Wielki Post to czas, kiedy chętniej sięgamy po ryb i przetwory rybne. Zachęcają nas do tego także lekarze i specjaliści od żywienia, którzy zgodnie twierdzą, że Polacy ciągle jedzą zdecydowanie za mało ryb. Niestety, wyniki niedawnej kontroli Głównej Inspekcji Handlowej wykazały, że wprawdzie ani ryb, ani ich przetworów na naszym rynku nie brakuje, jednak ich jakość ciągle jeszcze pozostawia wiele do życzenia.
Główne zarzuty GIH dotyczyły jakości i nieprawidłowego oznakowania sprzedawanych ryb i przetworów rybnych.
Wiele obecnie sprzedawanych ryb jest glazurowanych czyli pokrytych warstwą chroniącego (na przykład przed wysychaniem) lodu. Warstwa ta powinna wynosić ok. 10%, a bardzo często jest znacznie grubsza. W rezultacie konsumenci płacą więc nie tylko za rybę, ale i zamrożoną na niej wodę, a po rozmrożeniu z kupionego kilograma ryby „robi” się na przykład 70 dag…
Spośród dostępnych na rynku przetworów rybnych najsurowiej oceniono sardynki konserwowane. Kontrolerzy zakwestionowali ponad połowę zbadanych próbek, zarzucając im m.in. obecność dużych ilości skrzepów krwi, przebarwienia powierzchni, niewłaściwy smak i zapach ryby oraz sosu, wyczuwalną goryczkę i niejednolitą barwę mięsa. W innych przetworach rybnych bardzo często stwierdzano mniejszą od deklarowanej masę mięsa ryb, a także fakt, że ryby były nie oprawione (lub oprawione niedokładnie), z głowami, oczami itd.
Kontrola GIH wykazała również, że niektórzy producenci celowo wprowadzają konsumentów w błąd.
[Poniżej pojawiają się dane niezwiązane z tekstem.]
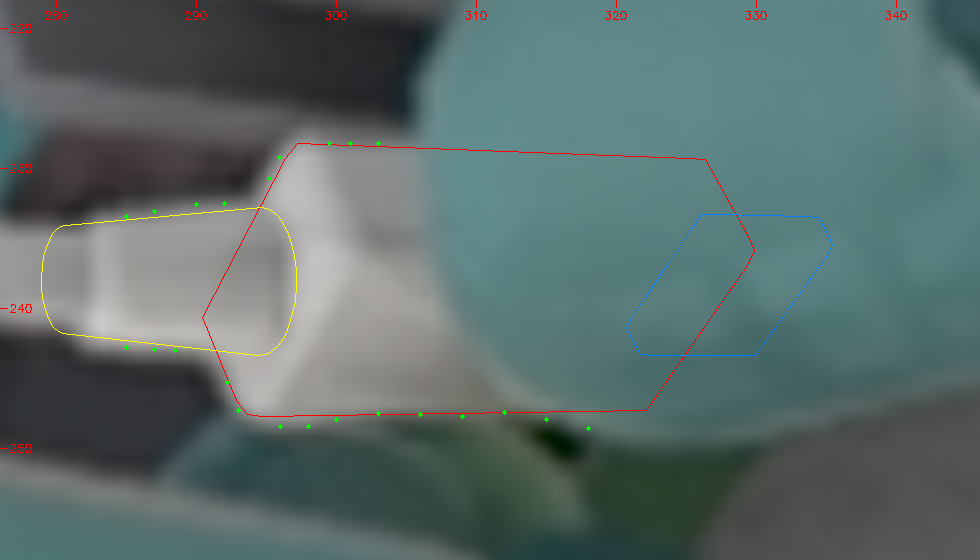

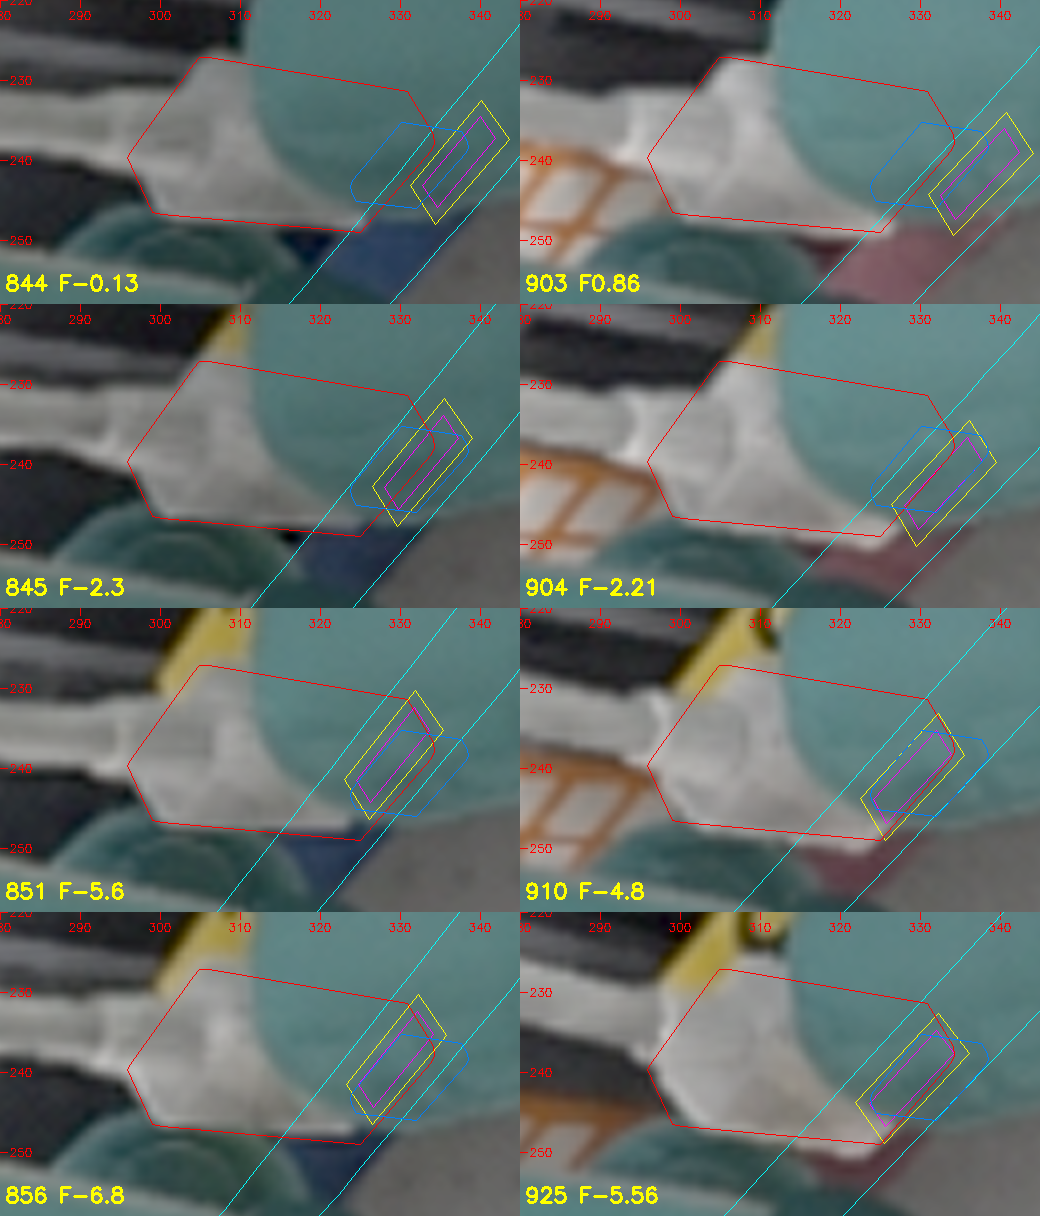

Ujawniono na przykład przypadek sprzedaży przetworów pod nazwą „Dorsz w galarecie” i „Dorsz po grecku”, podczas gdy tak naprawdę w opakowaniu znajdował się czarniak. Podobnie było z mrożonymi filetami – podobno z dorsza, a tak naprawdę z czarniaka, pałaszem, który występował jako „węgorz morski” oraz paluszkami krabowymi zawierającymi jedynie ekstrakt z kraba.